While you might feel confused when you have no idea about dealing with cell communication analysis, it is because you do not possess a specific cellchat database of your own organism. Normally, this can only be done in humans or mice, or by matching homologous genes in your species. Now we provide a method that utilizes STRINGdb to predict interactions of your specific species as long as it has a reference genome. Alternatively, if you input a DGE list, we could assist you in predicting interactions and determining the reasons behind differential gene expression!

Installation

devtools::install_github("HallDaveNineteenNintysix/tocelldb")

Usage

Get a nodes file from STRINGdb

If you have a list of genes that you interested in, such as a DGE list, you can use 'get_nodes' function to get predicted interactions from STRINGdb.

# Do not run
get_nodes(identifiers, # A character vector of genes, such as c("CDC42","CDK1",
                       # "KIF23","PLK1","RAC2","RACGAP1","RHOA","RHOB").
  species = 9606, # NCBI taxon identifiers (e.g. Human is 9606, see: STRING organisms at
                  # https://string-db.org/cgi/input.pl?input_page_active_form=organisms/).
  required_score = 400, # threshold of significance to include a interaction,
                        # a number between 0 and 1000 (default depends on the network).
  partners=FALSE, # Whether provides the interactions between your set of proteins and all the other STRING proteins.
  limit=10, #  10 by default while partners set to TRUE. the number of interaction partners retrieved per protein (most confident interactions come first)
  network_type = "functional", # network type: functional (default), physical.
  show_query_node_labels = 0, # when available use submitted names in the preferredName
                              # column when (0 or 1) (default:0)
  add_nodes = 10, # adds a number of proteins with to the network based on their confidence score,
                  # larger number will return more interactions.
  caller_identity = "Anonymous" # your identifier for STRINGdb.
  )

Let's have a try with Rhinolophus ferrumequinum (greater horseshoe bat).

library(tocelldb)
rfq_nodes <- get_nodes(c("PPAT","GPR143","GAD1","ALDH5A1","GOT2","NAT8L","ASPA","FOLH1"), 
  species = 59479,
  required_score = 400,
  network_type = "functional",
  show_query_node_labels = 0,
  add_nodes = 10,
  caller_identity = "Dave"
)

Then, we use 'rfq_nodes' as input with make to build a cellchatdb which can be used in CellChat analysis.

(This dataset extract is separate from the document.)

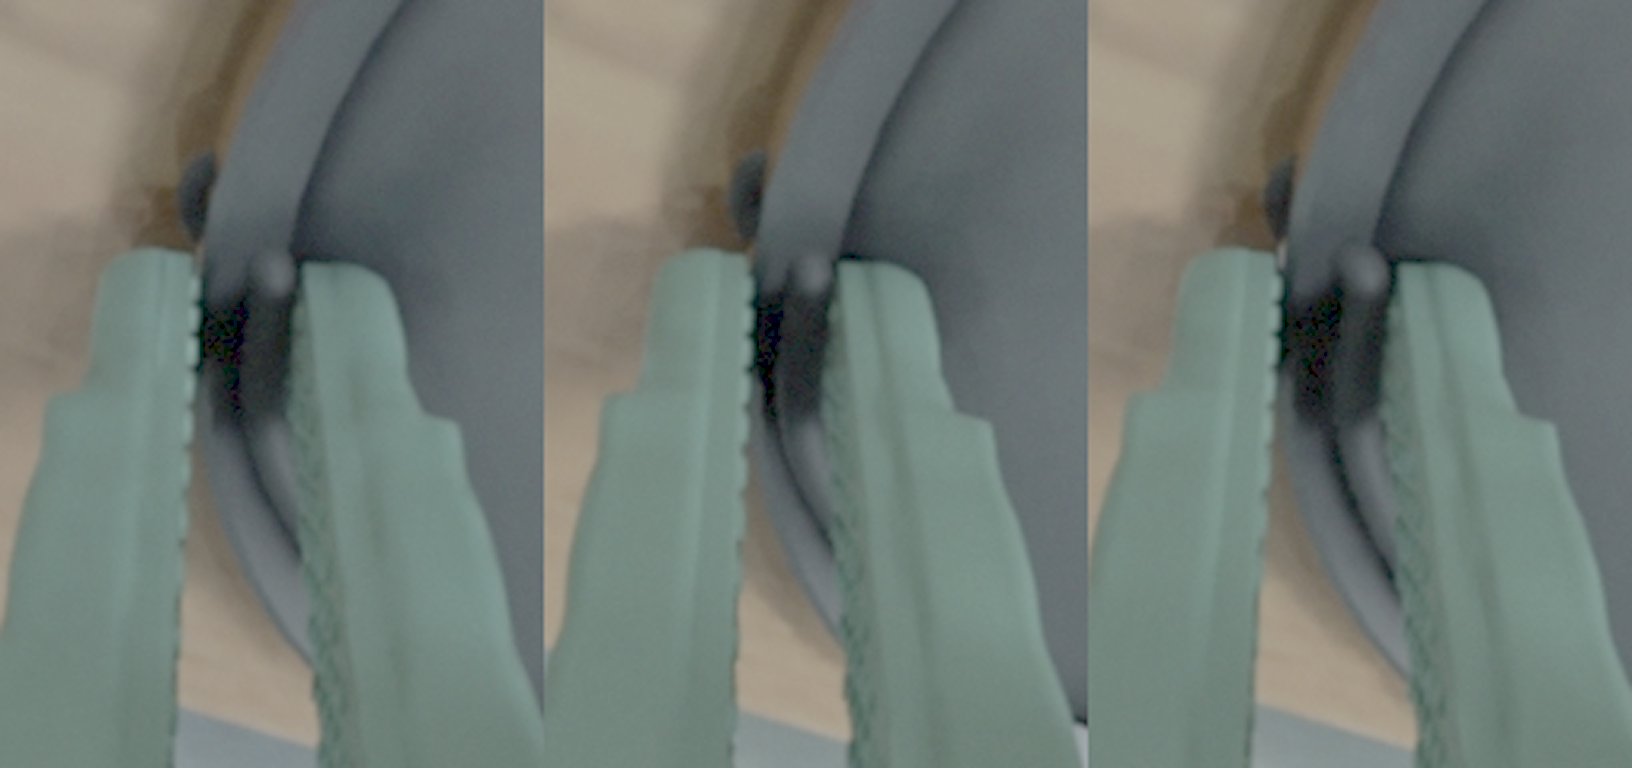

# Usage of make_customdb()
# Do not run!
make_customdb(interaction_nodes, # nodes file generated from get_nodes().
      gene_info = NULL, # gene & protein infomations generated from down_gtf() if you need to transform protein_id to gene.
    enrich = NULL, # A given pathway type, such as "KEGG:rfq00250", or "GO", as you wish, but better follow the CellChat db format.
    annotation = NULL # A given interaction type, one of "Secreted Signaling", "ECM-Recptor", "Cell-Cell Contact", "Non-protein Signaling".)
# Start here
rfq_cellchatdb <- make_customdb(rfq_nodes, enrich = "KEGG:rfq00250", annotation = "Secreted Signaling")

Make a customized cellchatdb

We can download 'Protein(FASTA)' and 'Annotation features(GTF)' from NCBI. Then upload 'Protein(FASTA)' file, normally names 'protein.faa' to STRINGdb to add new organisms. After processing, we can search for our interested protein or pathways, then export .tsv files (...as short tabular text output) for input of make_customdb() from a STRINGdb network, and 'genomic.gtf' as gene_info parameter.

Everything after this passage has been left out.